In a healthy family, the parents facilitate this development, giving the child the generous love that makes it possible for her to grow beyond the neediness of the first stage. (Both sexes can occupy both positions, but for simplicity we'll assume that the parent is male, the child female.) A healthy parent recognizes his child as a separate person. He provides an environment where she can start creating an independent life that will represent her own spirit. His joy is to watch her become who she is.

But generally a parent who has not received this kind of love in childhood does not have it to give. Instead of seeking to meet the child's needs, he seeks to make her meet his. In love with an idealized self-image of confidence and authority, he wants his child to justify or repeat his life--or the life he wishes he had lived. He acts to keep her in a childish state, seeking his approval. When she meets his wishes, he gives her exaggerated praise; when she doesn't, exaggerated criticism. But what drives his behavior is neither love nor malice, but fear--fear that his child, or he, or anyone, will discover that the Wizard of Oz is only the man behind the curtain.

The child believes in the parent and cannot see his fear. Hoping to make him love her, she tends to act as if he were right (for he must above all be right), to live out his image of her--the idealized image of what he praises, the hated image of what he criticizes, or both. She often seeks mates who replicate aspects of his character--perpetuating both her misery and her false hope that he will one day love her as a separate person. Because she has internalized his impossible demands, her pursuit of his love can continue long after his death. As long as it stays unconscious, the cycle tends to repeat itself--each successive empty parent unable to accept his child's separate humanity, passing on to her the damage he has suffered.

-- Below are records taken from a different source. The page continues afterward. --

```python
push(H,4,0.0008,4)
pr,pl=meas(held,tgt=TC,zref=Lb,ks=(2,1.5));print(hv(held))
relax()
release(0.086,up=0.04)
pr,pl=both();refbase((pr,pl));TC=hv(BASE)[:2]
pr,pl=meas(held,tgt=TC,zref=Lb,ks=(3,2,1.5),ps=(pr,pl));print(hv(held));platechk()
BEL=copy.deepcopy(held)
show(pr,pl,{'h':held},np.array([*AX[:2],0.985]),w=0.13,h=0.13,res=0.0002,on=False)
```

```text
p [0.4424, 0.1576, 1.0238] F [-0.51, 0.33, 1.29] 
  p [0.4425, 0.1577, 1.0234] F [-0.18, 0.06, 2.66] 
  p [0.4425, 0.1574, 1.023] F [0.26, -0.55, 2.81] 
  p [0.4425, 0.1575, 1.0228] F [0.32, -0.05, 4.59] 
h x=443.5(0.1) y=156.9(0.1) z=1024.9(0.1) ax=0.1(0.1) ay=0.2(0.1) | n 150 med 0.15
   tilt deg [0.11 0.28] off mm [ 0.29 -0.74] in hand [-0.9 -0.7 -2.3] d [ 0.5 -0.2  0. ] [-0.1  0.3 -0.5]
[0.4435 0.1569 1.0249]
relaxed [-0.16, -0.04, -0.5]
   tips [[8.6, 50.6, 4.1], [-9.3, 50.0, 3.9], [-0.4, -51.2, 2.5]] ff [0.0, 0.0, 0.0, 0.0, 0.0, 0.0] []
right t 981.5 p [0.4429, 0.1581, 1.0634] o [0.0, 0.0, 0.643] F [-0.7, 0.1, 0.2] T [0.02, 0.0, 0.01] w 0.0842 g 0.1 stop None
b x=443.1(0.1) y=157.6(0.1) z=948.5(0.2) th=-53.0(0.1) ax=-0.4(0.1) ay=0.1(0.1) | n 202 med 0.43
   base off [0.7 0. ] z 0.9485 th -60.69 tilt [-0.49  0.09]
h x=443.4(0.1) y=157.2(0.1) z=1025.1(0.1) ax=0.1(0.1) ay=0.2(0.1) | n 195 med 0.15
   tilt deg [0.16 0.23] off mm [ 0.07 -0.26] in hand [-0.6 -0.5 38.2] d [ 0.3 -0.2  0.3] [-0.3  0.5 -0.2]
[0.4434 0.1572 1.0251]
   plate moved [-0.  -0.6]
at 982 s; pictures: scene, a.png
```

At varying degrees of severity, the dynamics of narcissism help to explain consequences that affect millions--ranging from low self-esteem, oversensitivity to criticism, and difficulty with authority figures to addiction, eating disorders, and confusion about who we are and what we want.

To break the cycle, the child must realize that the love she hopes for from the narcissistic parent is not coming. (She can discover also that this is not his fault.) Giving up the old hope is painful--but once it is gone, adult life and adult love become possible.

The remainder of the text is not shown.